60. Dua Manusia Jenius

213 45 9
                                    

”Gue bingung.”

Yoga menoleh, memandang Lia di sisinya. ”Yang mana?”

”Bukan yang ini ih!”

Lia menepis tangan Yoga dari atas buku catatannya kesal. Pemuda itu mendesis pelan, mengurungkan niat mengambil soal di buku catatan Lia yang berhasil membuat gadis itu kebingungan. Yoga menurunkan garis wajahnya, menggeser tubuh agar semakin memberikan jarak pada dirinya dan Lia yang terlihat tengah sensi.

”Gue gak ikut OSN juga paham soal OSN kalik, Ya,“ cibir Yoga pelan, ”kerjaan Katharina juga biasanya gue yang handle.”

”Gue bilang bukan ini ya bukan ini sih,” kukuh Lia tambah kesal, “lagian lo ngapain dah di sini? Tumben-tumbenan ngadem taman? Biasanya juga kalau gak gandeng Katharina sama Juna.”

”Katharina lagi sibuk.”

”Juna?”

”Juga lagi sibuk.”

”Terus lo jadiin gue majikan baru gitu?”

Yoga berdecak pelan. ”Ya bukan gitu, yang lain kan pada mau balik, capek habis ngerjain UAS, gue masih harus nunggu Rina pulang, gak sengaja liat lo di sini.”

Mata bulat Lia memicing begitu saja heran. Padahal keduanya tak sedekat itu sampai Yoga bisa tiba-tiba menghampirinya untuk mengisi waktu luang. Gadis itu sudah ada di sini sejak keluar dari ruang ujian, membuka kembali lembar-lembar catatan untuk mata pelajaran besok, sekalian nunggu Chacha yang masih rapat teater. Keduanya memang terjebak dalam situasi yang sama, tapi bukan berarti Yoga seenak jidat ambil tempat di satu bangku juga dong.

Masalahnya gimana ya... kalau kata Chacha, Yoga dilihat doang tuh bisa bikin jatuh cinta.

”Nathan gimana, Yog?” tanya Lia mengalihkan pembicaraan.

Pemuda itu menaikkan alis. ”Lo bingung gara-gara Nathan?”

Lia mengangguk saja.

“Baik, udah masuk kelas, sekarang lagi rapat kayaknya.”

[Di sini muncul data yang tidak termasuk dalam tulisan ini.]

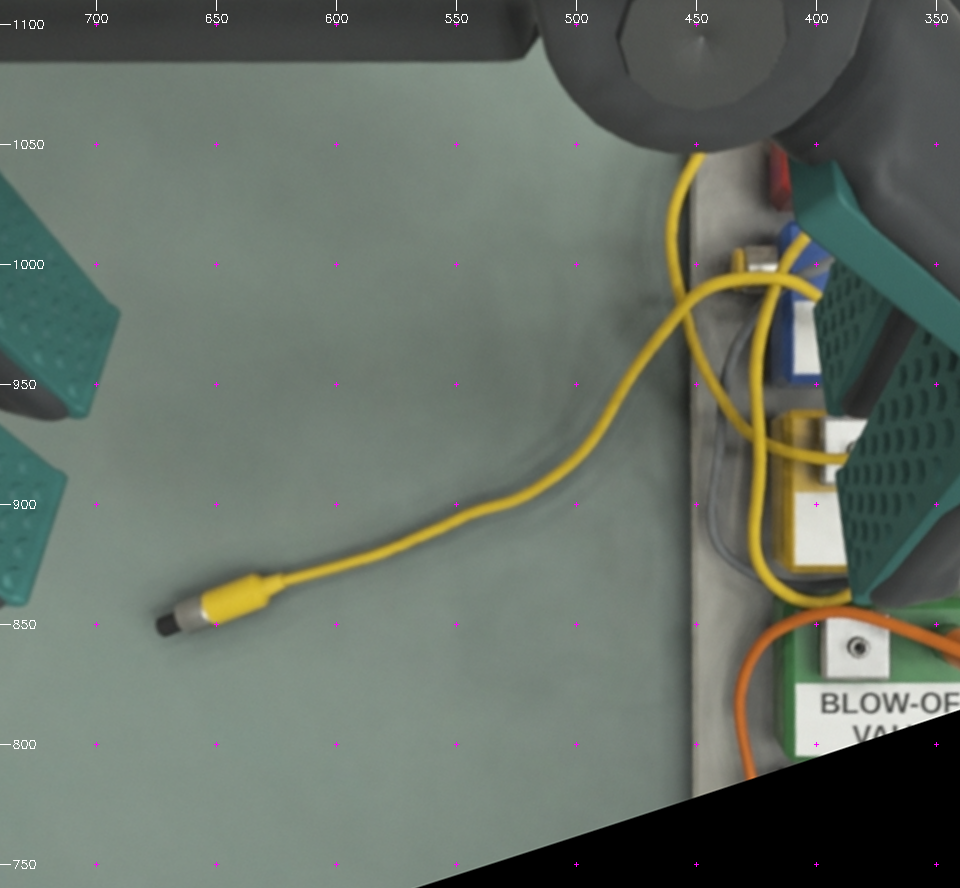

”Lo sebagai orang gak guna buat Garuda heran gak sih?” tanya Lia kembali menyangga wajahnya dengan telapak tangan, memandang jauh pada hamparan luas taman Garuda yang dihiasi oleh pagar dengan lampu-lampu malam. ”Kayak, kok ada gitu orang habis sakit, besoknya masih ketemu MPK, terus sekarang pulang rapat lagi. Gue sakit dikit aja mending gak ikut UAS kayak kelas X deh daripada gak maksimal.”

”Beda konsep,” jawab Yoga tenang, ”lo perfeksionis, Nathan ambisius.”

”Kalau lo?”

”Biasa aja, kasian yang lain kalau gue perfeksionis sama ambisius, gak kebagian apa-apa entar. Masak pinter udah gue borong, yang lain ikut gue bawa. Serakah banget.”

Lia refleks mendelik tak suka dengan gaya sok cowok ini, kalau sama Chacha pasti Yoga udah di maki-maki sih. Gadis dengan rambut terikat asal itu sempat memutar bola mata malas. Cukup terkejut tapi tidak terkejut juga dengan sikap Yoga satu ini. Sejak Yoga Pranata bisa dekat cowok-cowok IPA5 yang lain saja, sudah terbukti pasti cowok itu punya satu sikap menyebalkan.

Mungkin sombong jadi salah satunya. Ya, baru salah satu.

”Katharina kok mau sama lo ya, Yog?” tanya Lia lagi, memandang cowok itu malas. “Kasian banget kalau nikah entar anaknya nurun gen dari lo, calon-calon manusia gak punya semangat hidup.”

”Anjing!” umpat Yoga refleks, menunjuk Lia kesal. ”Lo sejak kapan deh ngomong ceplas ceplos kayak gini? Perasaan waktu pertama kali masuk kalem, cuek, judes banget, interaksi juga cuman sama Hessa Hadi udah kayak trio Upin Ipin MeiMei. Lo ketularan Chacha sama Arina nih, ngomong gak pakek saring.”